Aunque mi aportación ha sido más que modesta, poco son cinco biografías en un conjunto de más de 50 volúmenes, ya he dicho en otro lugar
que me siento orgulloso de haber colaborado en este proyecto junto a
historiadores de la categoría de Gonzalo Anes, Vicente Palacio Atard,
Carlos Seco Serrano o Luis Suárez Fernández, por citar solamente a
algunos. Y es que los dicterios contra el Diccionario Biográfico
se vuelven contra quienes los lanzan porque revelan su voluntad de
imponer una interpretación unilateral y manipuladora de la historia, sin
admitir la existencia de instituciones académicas y científicas
independientes.
Que los herederos del Frente Popular se ocupen de
apenas unas columnas en el contexto de más de 40.000 páginas es un honor
inmerecido, que hay que apreciar en lo que supone a la hora de señalar
objetivos y que solamente merece, mutatis mutandi, la respuesta
de Calvo Sotelo cuando el presidente del Gobierno pronunció su sentencia
de muerte ante las Cortes republicanas: «La vida podéis quitarme pero más no podéis…».

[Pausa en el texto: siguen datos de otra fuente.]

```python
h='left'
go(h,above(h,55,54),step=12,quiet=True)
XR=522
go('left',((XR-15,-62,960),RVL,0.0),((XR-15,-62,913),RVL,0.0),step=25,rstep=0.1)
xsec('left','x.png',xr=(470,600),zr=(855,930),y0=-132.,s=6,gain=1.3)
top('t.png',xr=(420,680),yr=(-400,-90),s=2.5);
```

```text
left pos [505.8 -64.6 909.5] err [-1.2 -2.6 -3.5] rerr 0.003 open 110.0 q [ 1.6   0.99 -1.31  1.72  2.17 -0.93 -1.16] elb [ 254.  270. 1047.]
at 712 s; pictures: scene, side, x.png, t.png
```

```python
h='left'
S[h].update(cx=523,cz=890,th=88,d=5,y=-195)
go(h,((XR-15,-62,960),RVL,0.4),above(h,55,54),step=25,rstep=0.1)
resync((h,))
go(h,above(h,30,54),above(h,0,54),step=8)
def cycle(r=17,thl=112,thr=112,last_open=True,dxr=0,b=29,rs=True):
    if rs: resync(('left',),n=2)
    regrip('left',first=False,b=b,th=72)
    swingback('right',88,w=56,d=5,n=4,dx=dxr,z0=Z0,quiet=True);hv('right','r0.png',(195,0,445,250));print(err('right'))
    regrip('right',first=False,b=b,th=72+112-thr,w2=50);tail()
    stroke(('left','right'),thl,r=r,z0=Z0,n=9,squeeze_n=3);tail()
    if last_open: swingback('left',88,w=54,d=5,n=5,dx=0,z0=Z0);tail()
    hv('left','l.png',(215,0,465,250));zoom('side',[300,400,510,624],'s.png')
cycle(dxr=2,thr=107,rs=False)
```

Nos referimos, en concreto, a una de las biografías que aparecen el citado Diccionario: la de Vicente Rojo, el militar que ocupó durante la Guerra Civil la jefatura del Estado Mayor Central del Ministerio de Defensa.
Son
numerosos los aspectos interesantes de la trayectoria del militar
valenciano y recogidos en dicha reseña biográfica, como son sus campañas
en las zonas de Ceuta y Tetuán, sus aptitudes para la formación teórica
en la Academia de Toledo, su participación en las acciones psicológicas
planeadas para desmoronar la resistencia del Alcázar, o su muerte en
Madrid, a donde volvió desde el exilio. Sin embargo, alguna reseña
periodística ha preferido centrarse en una imposible confrontación entre
las figuras de Francisco Franco y Vicente Rojo.
Imposible
confrontación, en primer lugar, porque Franco asumió durante la guerra
la doble responsabilidad de Jefe del Estado y Generalísimo de los
Ejércitos mientras que en la retaguardia roja nunca se llegó a culminar
la unificación del poder político y militar a pesar de los intentos del
Partido Comunista por imponerla a sangre y fuego. Fe de ello dan los
centenares de izquierdistas masacrados en la propia retaguardia
frentepopulista (cfr. Manuel AGUILERA POVEDANO, Compañeros y camaradas. Las luchas entre antifascistas en la Guerra Civil Española,
Madrid: Actas, 2012). En cuanto a la posición de Rojo en el organigrama
de las autoridades frentepopulistas, es cierto que favorecido por su
aproximación a los comunistas, fue nombrado jefe del Estado Mayor
Central del Ministerio de Defensa Nacional tras la caída de Largo
Caballero (Gaceta de la República, 21-mayo-1937). Pero no es
menos cierto que, desde tal posición, apenas pudo hacer más que diseñar
brillantes operaciones sobre el papel que, sistemáticamente, eran
bloqueadas por los asesores soviéticos o fracasaban al intentar ponerlas
en práctica.
Y, en segundo lugar, la confrontación es imposible
porque, a partir del verano de 1937, resulta posible escribir la
historia militar de la Guerra Civil como el relato del reiterado fracaso
de los planteamientos teóricos de Vicente Rojo siempre limitados por
las estrategias políticas de un Partido Comunista a cuyas milicias
elogió muchas veces y que, únicamente, recibió valoraciones positivas
para su capacidad militar de aquellos jefes surgidos en la órbita del
Quinto Regimiento como Líster, Modesto y Tagüeña.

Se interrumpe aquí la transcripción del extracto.